The cold eyes flickered. ‘Fortunately for him, no.’
‘You knew who he was?’
‘Yes. Sturmbannführer Heinz Geistardt. He was a murderer. It was my dearest wish that I might meet him.’
‘What would you have done if you had?’
The Baron blinked. ‘Shot him,’ he said. He sounded as if Pel ought to have known.
Pel’s thin dark face melted in a smile. ‘That’s what Heutelet telephoned about, isn’t it?’ he said.
The Baron frowned. ‘Yes,’ he snapped.
‘Because he’d heard Geistardt had been seen.’
‘Yes.’
‘He never paid for his crimes, did he?’
The Baron shrugged. ‘American-British soft-heartedness. They lean over backwards to explain away the acts of criminals.’ He seemed to be warming up at last and his face had reddened. ‘But for them we should have hanged the lot – guilty or not. But, of course, Britain and America were never occupied. The Dutch and the Norwegians would say the same as us.’
So had Heutelet, Pel thought.
‘What do you know about Geistardt?’ he asked.
The cold eyes were full of anger now. ‘He was a murderer and a torturer of Frenchmen.’
‘In addition to that.’
‘Could there be more?’
‘There might be. I need to find out. I would appreciate your help.’
The Baron considered. His nose wrinkled as if Pel were a bad smell. ‘He was a characterless monster’ he said. ‘What can one say about a mere boy?’
‘He was a boy?’
‘Twenty-two or three. No more. I suspect he had influence with Himmler to be so important. He was the sort who tortures puppies or pulls the wings off flies. The school bully who enjoys seeing the smallest children weep.’
‘What did he look like?’
‘Fair-haired. Blue-eyed. Tall. Not sturdily built. But I imagine he wasn’t a weakling.’
It all fitted the description of the corpse, Pel thought. He seemed to be getting somewhere at last.
‘What else do you know about him?’
‘He was a swindler.’
‘Oh? In what way?’
‘Every way you can think of. He made people hand in their papers then charged to get them back. He operated a protection racket round the bars. And round the farms. If you didn’t pay, you found your animals commandeered. He extorted money from my father by saying that his paintings would go to Germany. They went anyway.’

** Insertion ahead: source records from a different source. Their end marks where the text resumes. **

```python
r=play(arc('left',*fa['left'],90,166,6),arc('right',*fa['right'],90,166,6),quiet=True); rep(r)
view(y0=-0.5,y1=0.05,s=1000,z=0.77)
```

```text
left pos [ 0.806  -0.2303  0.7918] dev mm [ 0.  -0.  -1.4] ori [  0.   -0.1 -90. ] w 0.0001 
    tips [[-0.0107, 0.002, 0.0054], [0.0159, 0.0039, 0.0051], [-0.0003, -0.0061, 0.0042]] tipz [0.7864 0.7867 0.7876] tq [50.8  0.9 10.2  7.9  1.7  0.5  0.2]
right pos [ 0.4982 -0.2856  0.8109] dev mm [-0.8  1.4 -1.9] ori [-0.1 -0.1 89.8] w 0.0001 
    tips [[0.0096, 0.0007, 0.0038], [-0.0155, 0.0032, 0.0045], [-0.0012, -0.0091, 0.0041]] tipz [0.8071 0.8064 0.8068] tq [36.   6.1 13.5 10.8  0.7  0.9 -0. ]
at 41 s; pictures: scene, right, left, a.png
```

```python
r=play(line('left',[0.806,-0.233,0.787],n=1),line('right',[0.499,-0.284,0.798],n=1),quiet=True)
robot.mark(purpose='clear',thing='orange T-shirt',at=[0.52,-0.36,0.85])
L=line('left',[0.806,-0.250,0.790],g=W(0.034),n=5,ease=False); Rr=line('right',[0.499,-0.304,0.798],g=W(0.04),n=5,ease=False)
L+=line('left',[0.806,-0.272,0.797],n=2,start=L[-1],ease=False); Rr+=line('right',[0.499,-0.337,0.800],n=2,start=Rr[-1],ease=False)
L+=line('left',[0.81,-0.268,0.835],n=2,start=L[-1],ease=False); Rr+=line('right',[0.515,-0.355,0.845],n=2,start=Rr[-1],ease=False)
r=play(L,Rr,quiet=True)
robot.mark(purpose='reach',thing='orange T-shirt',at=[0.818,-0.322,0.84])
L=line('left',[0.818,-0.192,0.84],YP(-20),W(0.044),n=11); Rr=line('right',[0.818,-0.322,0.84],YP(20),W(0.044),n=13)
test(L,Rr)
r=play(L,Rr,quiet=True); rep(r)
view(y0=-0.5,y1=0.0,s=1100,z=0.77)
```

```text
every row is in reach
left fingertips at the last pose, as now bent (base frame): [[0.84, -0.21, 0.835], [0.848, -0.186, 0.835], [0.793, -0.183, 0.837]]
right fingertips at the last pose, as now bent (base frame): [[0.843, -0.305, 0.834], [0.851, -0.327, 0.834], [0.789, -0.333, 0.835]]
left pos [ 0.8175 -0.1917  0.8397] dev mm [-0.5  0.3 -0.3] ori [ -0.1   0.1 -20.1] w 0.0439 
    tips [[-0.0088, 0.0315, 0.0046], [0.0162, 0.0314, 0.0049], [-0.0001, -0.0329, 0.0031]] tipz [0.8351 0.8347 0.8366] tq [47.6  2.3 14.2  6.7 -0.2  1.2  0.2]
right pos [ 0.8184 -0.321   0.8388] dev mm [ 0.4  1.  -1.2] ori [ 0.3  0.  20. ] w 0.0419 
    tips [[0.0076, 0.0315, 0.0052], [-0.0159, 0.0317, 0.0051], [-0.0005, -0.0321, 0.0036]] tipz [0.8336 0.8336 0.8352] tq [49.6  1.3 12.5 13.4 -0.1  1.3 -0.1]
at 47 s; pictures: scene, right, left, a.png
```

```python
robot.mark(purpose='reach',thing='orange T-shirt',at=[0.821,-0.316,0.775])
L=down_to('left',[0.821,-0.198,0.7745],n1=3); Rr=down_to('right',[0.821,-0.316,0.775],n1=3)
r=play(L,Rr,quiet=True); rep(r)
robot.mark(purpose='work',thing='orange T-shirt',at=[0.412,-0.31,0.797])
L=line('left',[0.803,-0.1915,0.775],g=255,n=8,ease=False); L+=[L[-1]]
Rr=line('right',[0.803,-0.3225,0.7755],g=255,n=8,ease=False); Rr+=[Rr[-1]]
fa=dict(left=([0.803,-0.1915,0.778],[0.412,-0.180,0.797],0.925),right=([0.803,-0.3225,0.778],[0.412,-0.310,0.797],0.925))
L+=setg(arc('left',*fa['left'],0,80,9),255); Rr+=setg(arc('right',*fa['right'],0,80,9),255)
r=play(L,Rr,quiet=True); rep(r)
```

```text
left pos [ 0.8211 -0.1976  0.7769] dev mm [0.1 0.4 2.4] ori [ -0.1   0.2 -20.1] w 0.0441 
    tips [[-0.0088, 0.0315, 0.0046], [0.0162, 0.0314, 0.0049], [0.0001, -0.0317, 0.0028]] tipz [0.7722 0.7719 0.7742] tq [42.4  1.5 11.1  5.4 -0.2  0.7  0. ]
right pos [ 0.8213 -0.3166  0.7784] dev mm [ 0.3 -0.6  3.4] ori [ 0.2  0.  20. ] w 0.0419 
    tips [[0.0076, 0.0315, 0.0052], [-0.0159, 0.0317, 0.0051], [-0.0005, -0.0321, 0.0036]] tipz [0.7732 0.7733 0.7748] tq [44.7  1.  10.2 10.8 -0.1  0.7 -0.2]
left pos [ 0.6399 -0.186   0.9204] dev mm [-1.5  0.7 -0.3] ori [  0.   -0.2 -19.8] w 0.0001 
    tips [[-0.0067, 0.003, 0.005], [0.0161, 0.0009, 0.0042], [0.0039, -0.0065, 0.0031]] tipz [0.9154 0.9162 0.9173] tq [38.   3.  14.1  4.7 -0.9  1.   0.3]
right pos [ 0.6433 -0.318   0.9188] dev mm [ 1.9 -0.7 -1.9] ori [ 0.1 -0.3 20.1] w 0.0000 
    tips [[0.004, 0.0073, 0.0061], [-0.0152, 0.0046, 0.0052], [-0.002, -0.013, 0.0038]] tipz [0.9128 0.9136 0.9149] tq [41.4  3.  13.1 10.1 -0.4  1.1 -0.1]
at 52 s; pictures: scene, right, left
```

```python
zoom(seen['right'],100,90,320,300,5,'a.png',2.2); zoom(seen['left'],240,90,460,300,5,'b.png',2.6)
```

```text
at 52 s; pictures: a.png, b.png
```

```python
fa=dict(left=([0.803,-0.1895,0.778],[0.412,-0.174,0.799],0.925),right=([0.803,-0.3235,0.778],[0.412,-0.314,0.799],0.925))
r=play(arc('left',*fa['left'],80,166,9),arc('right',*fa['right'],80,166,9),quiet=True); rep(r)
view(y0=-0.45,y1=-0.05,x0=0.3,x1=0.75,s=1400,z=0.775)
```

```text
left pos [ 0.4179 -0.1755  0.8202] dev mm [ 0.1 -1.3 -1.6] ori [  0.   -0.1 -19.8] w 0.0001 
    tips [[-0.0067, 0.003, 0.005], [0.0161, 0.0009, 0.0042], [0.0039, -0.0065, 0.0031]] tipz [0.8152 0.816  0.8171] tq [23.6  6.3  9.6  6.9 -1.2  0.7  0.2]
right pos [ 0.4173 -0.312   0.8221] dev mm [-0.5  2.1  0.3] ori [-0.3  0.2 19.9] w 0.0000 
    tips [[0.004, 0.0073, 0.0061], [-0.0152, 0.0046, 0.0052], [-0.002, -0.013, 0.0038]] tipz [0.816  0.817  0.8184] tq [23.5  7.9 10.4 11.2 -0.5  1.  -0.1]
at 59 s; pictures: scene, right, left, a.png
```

‘Anything else? Characteristics?’
The Baron’s mouth curled in a sneer. ‘What would you call these but characteristics?’
‘I need more, Baron.’
‘He was sadistic. He enjoyed torture, I think. He was also a womaniser. And always with young women. Girls almost. Seventeen, eighteen, nineteen. That age. I think he enjoyed their terror.’
‘Would you know anybody he might have had occasion to visit?’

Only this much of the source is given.